Après une longue période d’immobilisme, le gouvernement est plus que jamais décidé à enfin faire évoluer les choses pour parvenir à un développement plus cohérent du pays. Mais ce processus sera très long.
La croissance aveugle que vit le Luxembourg depuis des années devrait bientôt appartenir au passé. Du moins, si le gouvernement parvient à mener à bien le nouveau processus qui doit définir le développement futur du pays, en tenant compte des besoins sur le plan économique mais aussi au niveau des finances publiques. «Le processus participatif qu’on a choisi est le bon chemin, même si tout ne sera pas harmonieux. À un moment, il faudra trancher, et c’est le rôle de la politique de prendre ses responsabilités. Peu importe quelle sera notre décision, il y aura toujours des mécontents. Mais il nous faut éviter l’immobilisme», a résumé jeudi soir François Bausch pour évoquer l’énorme défi qui attend le camp politique dans les années à venir.
Depuis de (trop) longues années, les concepts pour le développement du territoire limité du Grand-Duché se succèdent, sans aboutir à aucune concrétisation. Même si anciens et actuels membres du gouvernement ont limité les accusations mutuelles hier soir, les reproches étaient toutefois palpables entre les lignes. «Je partage beaucoup d’éléments présentés par le ministre Bausch. Maintenant, il nous faut les transposer dans la réalité et en tant que parti de l’opposition, on est prêt à adopter une attitude constructive dans ce processus qui va durer plusieurs législatures. Mais il est faux de dire que sur ces dernières années, rien n’a été concrétisé», a ainsi lancé le chef de file du CSV à la Chambre, Claude Wiseler.
Des manquements indéniables
Des manquements sont cependant indéniables, comme l’a fait remarquer le secrétaire d’État Camille Gira. «Indépendamment de la croissance démographique et économique qu’on aura demain, il ne faut plus se contenter de se limiter à prendre en considération son seul apport financier.

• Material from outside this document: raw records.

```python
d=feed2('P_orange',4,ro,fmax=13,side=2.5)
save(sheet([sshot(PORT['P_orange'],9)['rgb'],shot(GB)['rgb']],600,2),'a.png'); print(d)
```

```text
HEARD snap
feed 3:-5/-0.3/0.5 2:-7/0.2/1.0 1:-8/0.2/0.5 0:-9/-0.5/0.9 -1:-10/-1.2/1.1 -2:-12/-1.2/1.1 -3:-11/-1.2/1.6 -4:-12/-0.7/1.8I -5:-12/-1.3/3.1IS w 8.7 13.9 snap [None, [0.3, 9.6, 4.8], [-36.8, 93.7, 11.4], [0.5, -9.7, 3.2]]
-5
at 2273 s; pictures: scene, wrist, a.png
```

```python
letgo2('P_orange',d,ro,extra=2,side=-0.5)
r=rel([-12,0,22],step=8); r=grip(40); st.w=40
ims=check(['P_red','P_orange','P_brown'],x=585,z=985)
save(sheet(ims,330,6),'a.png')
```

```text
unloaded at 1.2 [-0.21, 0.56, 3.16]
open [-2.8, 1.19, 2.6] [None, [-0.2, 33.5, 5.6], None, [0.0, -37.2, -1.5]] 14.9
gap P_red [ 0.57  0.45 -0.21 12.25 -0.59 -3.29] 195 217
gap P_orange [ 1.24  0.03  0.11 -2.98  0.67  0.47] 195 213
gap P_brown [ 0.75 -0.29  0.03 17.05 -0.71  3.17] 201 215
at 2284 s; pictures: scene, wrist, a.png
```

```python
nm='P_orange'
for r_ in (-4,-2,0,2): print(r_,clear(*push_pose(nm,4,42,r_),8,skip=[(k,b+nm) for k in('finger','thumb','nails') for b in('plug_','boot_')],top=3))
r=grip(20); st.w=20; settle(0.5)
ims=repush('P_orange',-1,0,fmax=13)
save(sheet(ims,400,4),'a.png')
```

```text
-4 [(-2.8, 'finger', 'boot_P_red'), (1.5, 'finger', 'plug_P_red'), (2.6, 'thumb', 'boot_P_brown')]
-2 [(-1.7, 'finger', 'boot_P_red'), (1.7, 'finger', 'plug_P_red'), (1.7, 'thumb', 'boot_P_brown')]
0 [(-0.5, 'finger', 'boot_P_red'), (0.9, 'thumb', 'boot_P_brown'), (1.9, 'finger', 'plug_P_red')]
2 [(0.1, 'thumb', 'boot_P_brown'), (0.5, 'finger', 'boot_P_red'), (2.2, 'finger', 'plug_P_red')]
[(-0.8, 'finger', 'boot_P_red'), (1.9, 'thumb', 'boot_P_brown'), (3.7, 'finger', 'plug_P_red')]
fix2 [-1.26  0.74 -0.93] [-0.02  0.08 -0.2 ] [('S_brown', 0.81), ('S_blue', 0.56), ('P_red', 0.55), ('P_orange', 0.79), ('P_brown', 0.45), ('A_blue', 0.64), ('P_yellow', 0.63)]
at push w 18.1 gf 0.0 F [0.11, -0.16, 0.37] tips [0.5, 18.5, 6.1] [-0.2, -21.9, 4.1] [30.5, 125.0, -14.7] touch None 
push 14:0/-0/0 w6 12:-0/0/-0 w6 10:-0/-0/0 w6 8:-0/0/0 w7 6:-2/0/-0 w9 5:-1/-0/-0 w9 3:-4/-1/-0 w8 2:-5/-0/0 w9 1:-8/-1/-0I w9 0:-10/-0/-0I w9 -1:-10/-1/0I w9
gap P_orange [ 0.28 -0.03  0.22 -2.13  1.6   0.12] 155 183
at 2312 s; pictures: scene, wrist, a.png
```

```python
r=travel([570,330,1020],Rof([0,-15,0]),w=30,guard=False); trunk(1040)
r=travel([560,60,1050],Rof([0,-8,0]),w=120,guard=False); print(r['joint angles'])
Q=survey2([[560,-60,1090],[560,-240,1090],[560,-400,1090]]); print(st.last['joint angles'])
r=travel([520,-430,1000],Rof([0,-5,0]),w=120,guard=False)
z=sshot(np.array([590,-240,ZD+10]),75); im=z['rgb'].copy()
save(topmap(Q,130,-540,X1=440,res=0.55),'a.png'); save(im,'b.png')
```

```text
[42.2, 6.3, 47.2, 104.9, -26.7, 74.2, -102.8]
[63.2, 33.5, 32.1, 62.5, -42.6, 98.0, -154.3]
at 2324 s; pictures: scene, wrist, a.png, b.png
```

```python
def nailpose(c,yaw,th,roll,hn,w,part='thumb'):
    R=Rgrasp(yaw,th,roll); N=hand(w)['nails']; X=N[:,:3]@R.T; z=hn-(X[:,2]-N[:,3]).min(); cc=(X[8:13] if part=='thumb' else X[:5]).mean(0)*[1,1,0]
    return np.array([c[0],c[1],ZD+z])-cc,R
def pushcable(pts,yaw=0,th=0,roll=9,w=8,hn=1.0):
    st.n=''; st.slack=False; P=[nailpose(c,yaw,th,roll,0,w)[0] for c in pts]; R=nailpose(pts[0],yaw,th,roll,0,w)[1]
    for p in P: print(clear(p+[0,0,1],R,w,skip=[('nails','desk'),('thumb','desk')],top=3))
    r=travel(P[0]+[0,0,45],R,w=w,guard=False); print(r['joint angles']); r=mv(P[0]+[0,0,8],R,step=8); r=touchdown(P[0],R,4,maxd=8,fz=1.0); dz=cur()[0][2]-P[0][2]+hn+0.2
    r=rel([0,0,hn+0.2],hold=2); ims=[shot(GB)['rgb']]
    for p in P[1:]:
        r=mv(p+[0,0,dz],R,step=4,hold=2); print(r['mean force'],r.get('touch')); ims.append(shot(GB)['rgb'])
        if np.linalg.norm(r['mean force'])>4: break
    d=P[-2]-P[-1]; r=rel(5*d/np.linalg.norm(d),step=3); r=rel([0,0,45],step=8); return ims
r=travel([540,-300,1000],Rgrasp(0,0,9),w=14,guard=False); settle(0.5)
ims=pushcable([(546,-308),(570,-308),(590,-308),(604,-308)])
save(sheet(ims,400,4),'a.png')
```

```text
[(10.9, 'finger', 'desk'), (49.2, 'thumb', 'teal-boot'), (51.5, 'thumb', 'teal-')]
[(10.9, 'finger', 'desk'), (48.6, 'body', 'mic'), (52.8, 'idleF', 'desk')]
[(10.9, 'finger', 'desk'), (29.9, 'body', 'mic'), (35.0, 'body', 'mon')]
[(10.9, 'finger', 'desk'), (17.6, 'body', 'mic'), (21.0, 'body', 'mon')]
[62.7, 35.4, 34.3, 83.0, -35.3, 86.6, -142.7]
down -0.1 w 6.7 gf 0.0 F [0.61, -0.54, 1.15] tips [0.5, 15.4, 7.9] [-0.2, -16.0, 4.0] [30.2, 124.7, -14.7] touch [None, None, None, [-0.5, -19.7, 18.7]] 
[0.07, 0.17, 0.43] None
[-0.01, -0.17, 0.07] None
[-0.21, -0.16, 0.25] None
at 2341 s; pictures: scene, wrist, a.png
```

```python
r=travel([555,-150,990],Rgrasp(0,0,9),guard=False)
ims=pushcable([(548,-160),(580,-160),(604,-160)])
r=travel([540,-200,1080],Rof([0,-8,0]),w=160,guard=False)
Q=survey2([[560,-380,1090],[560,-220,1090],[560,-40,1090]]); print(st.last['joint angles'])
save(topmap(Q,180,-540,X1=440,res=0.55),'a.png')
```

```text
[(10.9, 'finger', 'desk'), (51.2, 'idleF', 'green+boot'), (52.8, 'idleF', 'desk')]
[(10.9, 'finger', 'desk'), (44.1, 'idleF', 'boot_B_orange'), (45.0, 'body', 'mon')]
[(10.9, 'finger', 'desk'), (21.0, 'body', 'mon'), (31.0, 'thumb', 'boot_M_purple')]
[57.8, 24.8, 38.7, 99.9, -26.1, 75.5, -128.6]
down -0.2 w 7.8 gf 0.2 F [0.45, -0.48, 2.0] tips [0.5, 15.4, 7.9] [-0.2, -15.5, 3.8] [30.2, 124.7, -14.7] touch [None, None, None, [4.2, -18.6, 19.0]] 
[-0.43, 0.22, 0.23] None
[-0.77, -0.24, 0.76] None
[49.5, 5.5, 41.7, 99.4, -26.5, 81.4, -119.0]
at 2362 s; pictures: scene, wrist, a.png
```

Il faut aussi mesurer l’impact sur l’environnement. Et il faut sortir de la discussion stérile pour savoir s’il vaut mieux protéger des chauves-souris ou privilégier l’homme. Les deux ont besoin du même espace de vie», a souligné l’ancien bourgmestre écolo de Beckerich.
Ce changement de mentalité fait partie des «tabous à briser» évoqués jeudi soir par le député déi Lénk David Wagner. Même si ce dernier a plaidé pour une profonde remise en question du «piège de la croissance», évoqué par Gast Gibéryen (ADR), les intervenants étaient d’accord pour affirmer hier soir que le pays continue d’avoir besoin de croissance. «La limiter implique aussi des répercussions sur le financement de nos systèmes sociaux ou nos pensions. Ces dernières se situent sans aucune raison objective à un niveau très élevé. La seule raison est qu’on peut se le permettre», a fait remarquer le ministre de l’Économie, Étienne Schneider (LSAP). Son collègue de parti, le ministre de l’Intérieur et de la Fonction publique, Dan Kersch, lui a emboîté le pas : «Il n’existe pas de piège de la croissance. Il faut de la croissance pour financer nos infrastructures et nos systèmes sociaux. Je ne crois cependant pas que les gens soient prêts à renoncer à des acquis. Dans mes négociations actuelles avec un syndicat sur un nouvel accord salarial, on évoque tout, mais pas le fait de renoncer à quelque chose. Le plus important est d’enfin mener une réflexion sur la répartition équitable de la richesse que la croissance génère et sur la manière dont on utilise nos ressources naturelles.»
Un changement de mentalité s’impose
Tout ce processus vers une croissance plus qualitative est donc désormais lancé et les deux débats de cette semaine ont peut-être permis de lever une certaine chape de plomb. Mais le chemin pour le concrétiser est encore long et nécessitera de nombreux changements de mentalité. Est-ce que le discours sera encore le même après les prochaines élections législatives ? Pour Claude Wiseler, qui ambitionne clairement le poste de Premier ministre, les manquements du passé n’importent plus trop. Pour éviter de devoir trop louer les propositions du gouvernement actuel, il a préféré, jeudi soir, se projeter encore plus loin vers l’avenir. «Il nous faut aussi déjà planifier ce qui va se passer au-delà des 20 ou 25 ans qu’on planifie maintenant», a-t-il lancé.
En attendant, il faudra clarifier ce que recouvrera concrètement la croissance qualitative désormais promue par les responsables au pouvoir. Certaines voix réclament bien une «croissance zéro». En ayant conscience des répercussions que cela impliquerait ? La question est posée et sera débattue dans les semaines, mois et années à venir.